Otto Warmbier Dies

The University of Virginia student who was imprisoned by North Korea was returned in a coma last week to his family.

Otto Warmbier
Otto Warmbier attends a news conference in Pyongyang, North Korea, in this photo released by Kyodo on February 29, 2016. (Reuters )

Updated at 5:17 p.m. ET

Otto Warmbier, the University of Virginia student who spent a year in a North Korean prison before being released last week in a coma, died Monday, his family said. He was 22.

“We would like to thank the wonderful professionals at the University of Cincinnati Medical Center who did everything they could for Otto,” the Warmbier family said in a statement. “Unfortunately, the awful torturous mistreatment our son received at the hands of the North Koreans ensured that no other outcome was possible beyond the sad one we experienced today.”

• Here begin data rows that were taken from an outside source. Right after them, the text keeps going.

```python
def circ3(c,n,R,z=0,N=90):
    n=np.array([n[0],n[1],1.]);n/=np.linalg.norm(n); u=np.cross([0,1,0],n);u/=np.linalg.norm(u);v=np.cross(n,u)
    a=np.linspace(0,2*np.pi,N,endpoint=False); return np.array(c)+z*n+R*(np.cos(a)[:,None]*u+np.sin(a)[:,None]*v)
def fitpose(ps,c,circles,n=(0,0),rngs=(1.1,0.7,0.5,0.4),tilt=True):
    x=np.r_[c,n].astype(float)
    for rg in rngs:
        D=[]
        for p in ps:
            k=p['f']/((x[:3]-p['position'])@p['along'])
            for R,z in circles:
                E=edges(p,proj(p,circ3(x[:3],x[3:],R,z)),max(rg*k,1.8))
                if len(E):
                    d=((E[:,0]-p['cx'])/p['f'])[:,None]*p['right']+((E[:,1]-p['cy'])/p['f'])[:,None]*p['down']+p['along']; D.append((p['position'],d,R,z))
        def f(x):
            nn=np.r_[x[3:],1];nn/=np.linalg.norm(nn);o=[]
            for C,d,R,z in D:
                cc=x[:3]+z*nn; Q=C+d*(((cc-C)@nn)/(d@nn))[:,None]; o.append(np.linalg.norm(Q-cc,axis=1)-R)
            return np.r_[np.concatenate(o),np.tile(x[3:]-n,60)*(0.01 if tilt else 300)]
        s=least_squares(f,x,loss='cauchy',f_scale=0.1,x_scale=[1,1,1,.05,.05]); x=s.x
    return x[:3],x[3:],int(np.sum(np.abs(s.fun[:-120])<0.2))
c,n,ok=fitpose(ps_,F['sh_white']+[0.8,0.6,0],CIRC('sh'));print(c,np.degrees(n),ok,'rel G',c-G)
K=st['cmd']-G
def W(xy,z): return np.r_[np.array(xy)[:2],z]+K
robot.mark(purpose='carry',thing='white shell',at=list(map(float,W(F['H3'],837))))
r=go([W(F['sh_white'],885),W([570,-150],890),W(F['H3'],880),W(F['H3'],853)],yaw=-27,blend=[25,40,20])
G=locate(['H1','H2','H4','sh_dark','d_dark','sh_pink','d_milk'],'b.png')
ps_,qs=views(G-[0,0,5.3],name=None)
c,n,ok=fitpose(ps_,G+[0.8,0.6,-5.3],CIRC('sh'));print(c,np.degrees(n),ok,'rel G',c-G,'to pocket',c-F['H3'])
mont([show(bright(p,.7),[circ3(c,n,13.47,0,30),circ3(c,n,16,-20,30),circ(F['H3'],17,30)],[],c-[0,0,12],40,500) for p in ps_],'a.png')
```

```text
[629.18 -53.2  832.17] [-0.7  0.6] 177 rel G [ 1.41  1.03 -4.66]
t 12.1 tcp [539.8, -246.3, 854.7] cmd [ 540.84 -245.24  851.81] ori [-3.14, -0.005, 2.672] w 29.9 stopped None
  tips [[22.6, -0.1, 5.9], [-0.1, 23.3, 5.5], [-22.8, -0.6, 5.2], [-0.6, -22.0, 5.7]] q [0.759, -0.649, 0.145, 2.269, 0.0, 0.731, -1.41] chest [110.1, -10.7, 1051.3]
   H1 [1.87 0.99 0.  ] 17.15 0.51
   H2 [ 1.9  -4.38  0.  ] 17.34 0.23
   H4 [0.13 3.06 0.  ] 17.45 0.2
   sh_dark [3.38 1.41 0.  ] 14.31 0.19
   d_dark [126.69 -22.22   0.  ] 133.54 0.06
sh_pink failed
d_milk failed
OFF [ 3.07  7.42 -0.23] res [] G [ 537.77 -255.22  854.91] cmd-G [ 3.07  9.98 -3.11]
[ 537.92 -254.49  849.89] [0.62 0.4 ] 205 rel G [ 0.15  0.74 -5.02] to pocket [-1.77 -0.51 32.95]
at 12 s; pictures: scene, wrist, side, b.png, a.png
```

Warmbier returned to his home near Cincinnati, Ohio, last week after more than a year of imprisonment in North Korea where he was sentenced in March 2016 to 15 years of hard labor for allegedly stealing a propaganda sign from his hotel. North Korea said he was stricken with botulism soon after he was sentenced and was given a sleeping pill, after which he fell into a coma. But officials at the University of Cincinnati Medical Center, where he was taken upon his return from North Korea, said last week Warmbier exhibited no signs of contracting botulism, noting his injuries were consistent with “cardiopulmonary arrest, where the blood supply to the brain is inadequate for a period of time, resulting in the death of brain tissue.”

Warmbier’s father said Friday he did not believe Pyongyang’s claims, adding his son had become “fodder” for the regime.

“When Otto returned to Cincinnati late on June 13th he was unable to speak, unable to see, and unable to react to verbal commands,” his family’s statement continued. “He looked very uncomfortable—almost anguished. Although we would never hear his voice again, within a day the countenance of his face changed—he was at peace. He was home and we believe he could sense that.”

President Trump, whom Warmbier’s father credited for freeing his son, condemned “the brutality of the North Korean regime” in a statement, adding that: “Otto’s fate deepens my Administration’s determination to prevent such tragedies from befalling innocent people at the hands of regimes that do not respect the rule of law or basic human decency.”

Senator Rob Portman, Republican of Ohio, who advocated for Warmbier’s release, called Warmbier’s death a “tragic loss.”

“Otto Warmbier was such a promising young man. He was kind, generous and accomplished. He had all the talent you could ever ask for and a bright future ahead of him,” Portman said in a statement. “His passing today is a loss for Ohio and for all of us.”

Warmbier was one of four U.S. citizens to be detained in North Korea. The others are Kim Dong-chul, 62, who was sentenced in April 2016 to 10 years of hard labor for spying; Kim Sang-duk, who was detained in April of this year; and Kim Hak-song, who was detained last month for “hostile acts.”